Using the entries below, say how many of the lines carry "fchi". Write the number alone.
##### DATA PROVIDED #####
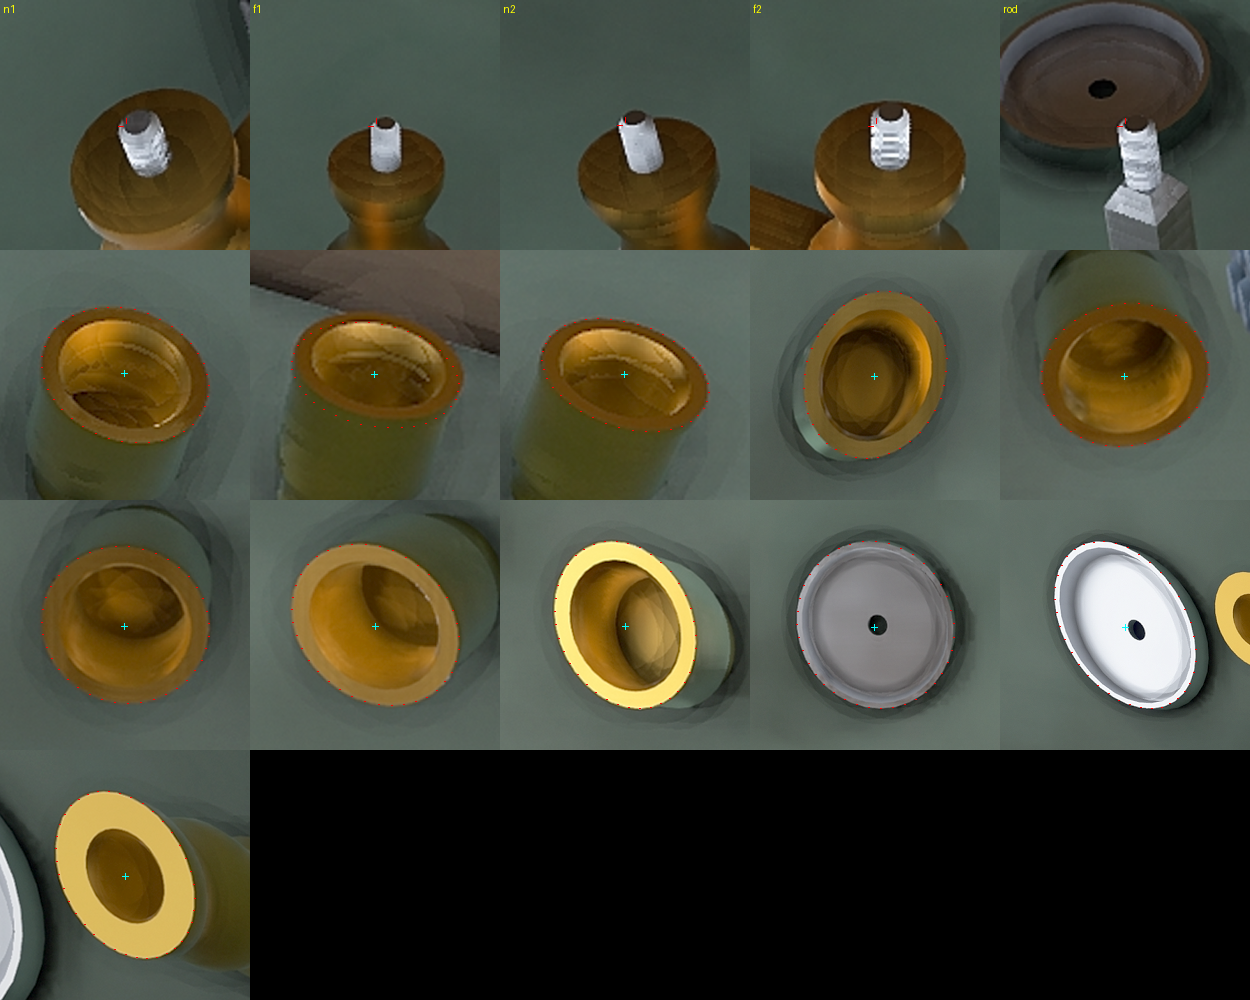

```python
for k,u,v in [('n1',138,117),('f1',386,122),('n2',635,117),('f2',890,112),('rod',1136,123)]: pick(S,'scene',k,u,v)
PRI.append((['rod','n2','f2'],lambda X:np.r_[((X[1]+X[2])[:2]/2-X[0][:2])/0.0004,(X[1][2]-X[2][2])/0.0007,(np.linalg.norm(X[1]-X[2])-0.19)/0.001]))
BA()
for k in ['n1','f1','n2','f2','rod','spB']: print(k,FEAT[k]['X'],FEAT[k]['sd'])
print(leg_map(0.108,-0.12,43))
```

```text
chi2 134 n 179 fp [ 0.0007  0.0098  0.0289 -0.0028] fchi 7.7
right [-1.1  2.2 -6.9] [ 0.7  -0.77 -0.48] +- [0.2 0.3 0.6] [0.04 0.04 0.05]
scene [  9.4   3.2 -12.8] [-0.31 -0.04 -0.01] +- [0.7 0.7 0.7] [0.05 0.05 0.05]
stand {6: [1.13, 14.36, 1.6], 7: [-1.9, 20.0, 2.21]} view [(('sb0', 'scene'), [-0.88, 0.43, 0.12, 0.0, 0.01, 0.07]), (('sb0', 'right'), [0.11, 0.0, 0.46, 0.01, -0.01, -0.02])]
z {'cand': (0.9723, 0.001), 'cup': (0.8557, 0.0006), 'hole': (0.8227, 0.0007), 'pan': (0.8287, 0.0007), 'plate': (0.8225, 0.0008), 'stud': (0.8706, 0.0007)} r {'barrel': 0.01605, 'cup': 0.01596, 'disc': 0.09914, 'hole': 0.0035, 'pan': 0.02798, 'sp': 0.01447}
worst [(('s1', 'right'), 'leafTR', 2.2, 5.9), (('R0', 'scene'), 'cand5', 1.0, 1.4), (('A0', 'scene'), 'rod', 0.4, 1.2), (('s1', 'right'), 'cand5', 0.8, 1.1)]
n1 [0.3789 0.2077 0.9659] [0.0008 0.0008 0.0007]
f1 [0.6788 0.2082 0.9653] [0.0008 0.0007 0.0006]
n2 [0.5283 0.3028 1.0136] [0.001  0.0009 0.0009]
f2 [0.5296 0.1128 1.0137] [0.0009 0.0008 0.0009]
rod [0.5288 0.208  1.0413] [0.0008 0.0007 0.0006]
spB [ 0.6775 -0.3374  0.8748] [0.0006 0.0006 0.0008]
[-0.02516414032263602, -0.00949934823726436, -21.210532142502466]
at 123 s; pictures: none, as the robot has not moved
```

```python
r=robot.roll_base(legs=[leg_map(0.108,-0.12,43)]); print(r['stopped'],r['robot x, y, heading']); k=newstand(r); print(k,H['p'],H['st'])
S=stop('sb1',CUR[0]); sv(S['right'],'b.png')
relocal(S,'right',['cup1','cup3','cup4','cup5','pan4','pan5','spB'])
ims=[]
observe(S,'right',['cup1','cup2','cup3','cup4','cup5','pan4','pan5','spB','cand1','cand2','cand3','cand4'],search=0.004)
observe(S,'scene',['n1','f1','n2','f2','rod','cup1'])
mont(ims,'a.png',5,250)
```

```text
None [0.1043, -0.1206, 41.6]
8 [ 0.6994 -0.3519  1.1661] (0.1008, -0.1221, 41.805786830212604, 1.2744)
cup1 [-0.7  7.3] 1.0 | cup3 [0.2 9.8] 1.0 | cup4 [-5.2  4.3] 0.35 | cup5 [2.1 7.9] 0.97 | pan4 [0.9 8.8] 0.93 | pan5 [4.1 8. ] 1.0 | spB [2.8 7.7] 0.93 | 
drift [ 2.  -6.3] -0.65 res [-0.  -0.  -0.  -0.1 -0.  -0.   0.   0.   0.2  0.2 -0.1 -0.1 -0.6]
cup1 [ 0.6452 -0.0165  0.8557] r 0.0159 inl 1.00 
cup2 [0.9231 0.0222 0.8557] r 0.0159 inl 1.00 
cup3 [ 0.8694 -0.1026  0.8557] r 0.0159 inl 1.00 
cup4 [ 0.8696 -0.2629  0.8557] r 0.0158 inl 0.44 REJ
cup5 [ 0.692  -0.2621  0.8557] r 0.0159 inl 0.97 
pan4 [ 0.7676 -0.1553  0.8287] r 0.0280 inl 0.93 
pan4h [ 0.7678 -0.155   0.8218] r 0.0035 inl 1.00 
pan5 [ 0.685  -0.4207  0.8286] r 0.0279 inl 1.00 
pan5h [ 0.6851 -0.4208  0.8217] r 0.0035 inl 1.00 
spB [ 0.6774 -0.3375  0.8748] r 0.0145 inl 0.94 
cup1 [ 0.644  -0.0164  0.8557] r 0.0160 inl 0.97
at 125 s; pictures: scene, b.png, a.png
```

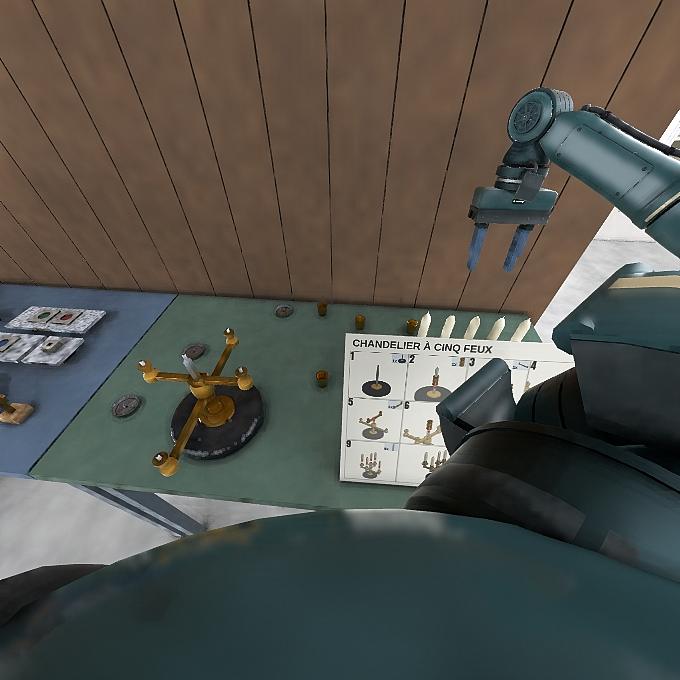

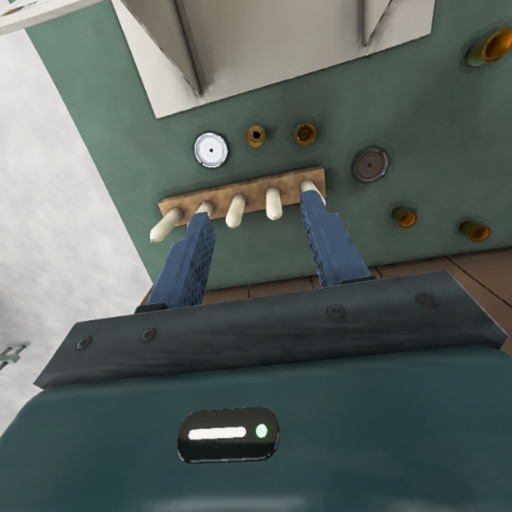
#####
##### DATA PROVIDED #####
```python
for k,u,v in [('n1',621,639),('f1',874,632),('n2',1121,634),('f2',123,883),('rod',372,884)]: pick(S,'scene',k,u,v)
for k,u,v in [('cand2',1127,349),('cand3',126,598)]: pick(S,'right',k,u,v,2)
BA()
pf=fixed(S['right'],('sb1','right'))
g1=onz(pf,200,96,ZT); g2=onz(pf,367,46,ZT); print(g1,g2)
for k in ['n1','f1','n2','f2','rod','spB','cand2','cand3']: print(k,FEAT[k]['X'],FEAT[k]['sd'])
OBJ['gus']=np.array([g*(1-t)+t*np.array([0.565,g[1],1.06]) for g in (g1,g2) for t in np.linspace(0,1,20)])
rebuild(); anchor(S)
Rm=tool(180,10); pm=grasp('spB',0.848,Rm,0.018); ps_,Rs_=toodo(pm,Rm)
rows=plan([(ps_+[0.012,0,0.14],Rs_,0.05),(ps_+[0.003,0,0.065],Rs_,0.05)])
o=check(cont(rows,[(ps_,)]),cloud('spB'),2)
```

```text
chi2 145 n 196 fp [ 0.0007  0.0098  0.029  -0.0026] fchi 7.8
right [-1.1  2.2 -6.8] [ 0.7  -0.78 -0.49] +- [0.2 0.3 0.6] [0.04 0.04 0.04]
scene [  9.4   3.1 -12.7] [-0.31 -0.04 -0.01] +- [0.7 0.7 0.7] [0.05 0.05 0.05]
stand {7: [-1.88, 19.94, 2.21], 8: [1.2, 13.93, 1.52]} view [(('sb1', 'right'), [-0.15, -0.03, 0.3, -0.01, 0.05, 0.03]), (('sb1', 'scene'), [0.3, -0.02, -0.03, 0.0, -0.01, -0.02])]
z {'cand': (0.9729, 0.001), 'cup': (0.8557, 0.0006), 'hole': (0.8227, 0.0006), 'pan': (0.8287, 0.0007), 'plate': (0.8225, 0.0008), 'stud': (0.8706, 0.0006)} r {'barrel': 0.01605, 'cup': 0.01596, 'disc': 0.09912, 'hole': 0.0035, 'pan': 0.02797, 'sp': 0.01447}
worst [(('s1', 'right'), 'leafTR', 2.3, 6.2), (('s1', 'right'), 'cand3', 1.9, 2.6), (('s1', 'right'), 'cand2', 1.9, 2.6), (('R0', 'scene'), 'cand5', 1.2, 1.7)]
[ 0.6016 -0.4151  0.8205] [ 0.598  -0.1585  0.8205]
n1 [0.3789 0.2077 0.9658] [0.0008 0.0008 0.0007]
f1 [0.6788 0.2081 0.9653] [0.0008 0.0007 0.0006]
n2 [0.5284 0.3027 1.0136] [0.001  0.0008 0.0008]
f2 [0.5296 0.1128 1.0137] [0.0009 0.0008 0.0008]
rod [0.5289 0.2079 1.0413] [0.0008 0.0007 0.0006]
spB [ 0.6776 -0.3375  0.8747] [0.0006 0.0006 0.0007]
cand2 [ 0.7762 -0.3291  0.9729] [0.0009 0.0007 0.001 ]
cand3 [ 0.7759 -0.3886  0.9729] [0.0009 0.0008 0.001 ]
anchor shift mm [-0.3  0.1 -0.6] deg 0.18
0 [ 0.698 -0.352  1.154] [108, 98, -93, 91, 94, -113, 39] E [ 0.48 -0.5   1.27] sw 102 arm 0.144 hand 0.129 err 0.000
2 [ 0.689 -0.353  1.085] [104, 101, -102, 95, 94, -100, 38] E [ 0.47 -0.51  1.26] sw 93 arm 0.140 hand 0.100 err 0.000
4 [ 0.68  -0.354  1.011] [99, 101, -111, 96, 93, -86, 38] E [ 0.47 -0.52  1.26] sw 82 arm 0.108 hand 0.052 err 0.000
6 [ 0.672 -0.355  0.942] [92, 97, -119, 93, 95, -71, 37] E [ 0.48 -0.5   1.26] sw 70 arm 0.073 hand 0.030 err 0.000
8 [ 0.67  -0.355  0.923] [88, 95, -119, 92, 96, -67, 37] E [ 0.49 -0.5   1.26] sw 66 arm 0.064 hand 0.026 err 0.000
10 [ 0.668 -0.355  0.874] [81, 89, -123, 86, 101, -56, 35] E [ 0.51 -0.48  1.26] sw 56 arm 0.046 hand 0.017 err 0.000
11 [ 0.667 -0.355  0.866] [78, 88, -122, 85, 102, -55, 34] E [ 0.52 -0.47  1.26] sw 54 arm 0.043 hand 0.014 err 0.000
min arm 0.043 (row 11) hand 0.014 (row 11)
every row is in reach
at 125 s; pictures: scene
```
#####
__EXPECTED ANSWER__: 2